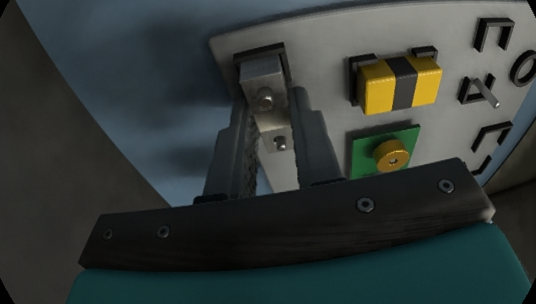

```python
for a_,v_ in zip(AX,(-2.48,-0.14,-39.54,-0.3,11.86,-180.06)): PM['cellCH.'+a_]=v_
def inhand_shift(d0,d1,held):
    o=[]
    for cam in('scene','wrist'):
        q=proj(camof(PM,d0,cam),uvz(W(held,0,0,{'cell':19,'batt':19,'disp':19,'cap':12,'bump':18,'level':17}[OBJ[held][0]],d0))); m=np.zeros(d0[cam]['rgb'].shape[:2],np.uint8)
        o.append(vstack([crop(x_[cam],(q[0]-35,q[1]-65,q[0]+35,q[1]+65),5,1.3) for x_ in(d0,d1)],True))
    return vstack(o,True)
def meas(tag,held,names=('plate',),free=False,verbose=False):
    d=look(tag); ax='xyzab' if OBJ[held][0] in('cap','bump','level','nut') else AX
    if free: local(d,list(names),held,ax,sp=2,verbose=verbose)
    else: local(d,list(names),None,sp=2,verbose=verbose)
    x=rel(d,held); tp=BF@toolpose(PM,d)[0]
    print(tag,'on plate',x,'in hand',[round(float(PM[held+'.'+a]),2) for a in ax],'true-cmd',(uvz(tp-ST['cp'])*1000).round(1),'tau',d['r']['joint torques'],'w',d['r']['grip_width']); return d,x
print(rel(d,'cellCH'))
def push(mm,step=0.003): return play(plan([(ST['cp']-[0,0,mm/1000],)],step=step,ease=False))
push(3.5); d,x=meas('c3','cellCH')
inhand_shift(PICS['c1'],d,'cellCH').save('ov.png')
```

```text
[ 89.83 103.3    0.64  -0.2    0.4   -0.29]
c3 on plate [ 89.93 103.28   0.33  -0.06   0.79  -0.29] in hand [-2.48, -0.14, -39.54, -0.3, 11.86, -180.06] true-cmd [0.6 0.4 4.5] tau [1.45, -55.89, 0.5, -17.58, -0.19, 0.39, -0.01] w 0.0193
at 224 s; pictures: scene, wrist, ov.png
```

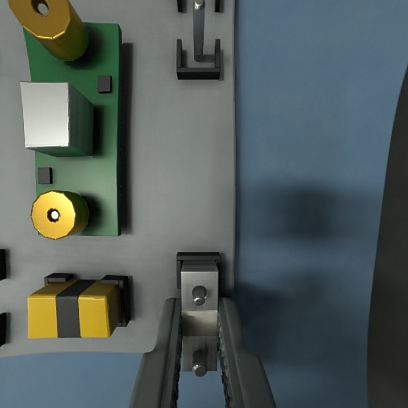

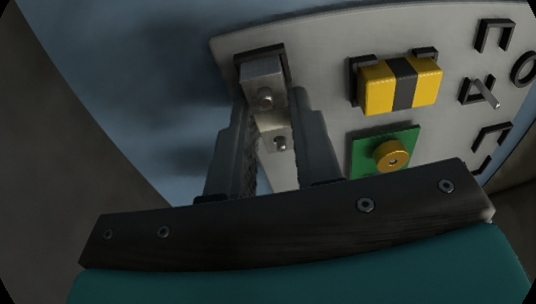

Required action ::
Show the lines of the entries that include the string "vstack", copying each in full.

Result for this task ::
        o.append(vstack([crop(x_[cam],(q[0]-35,q[1]-65,q[0]+35,q[1]+65),5,1.3) for x_ in(d0,d1)],True))
    return vstack(o,True)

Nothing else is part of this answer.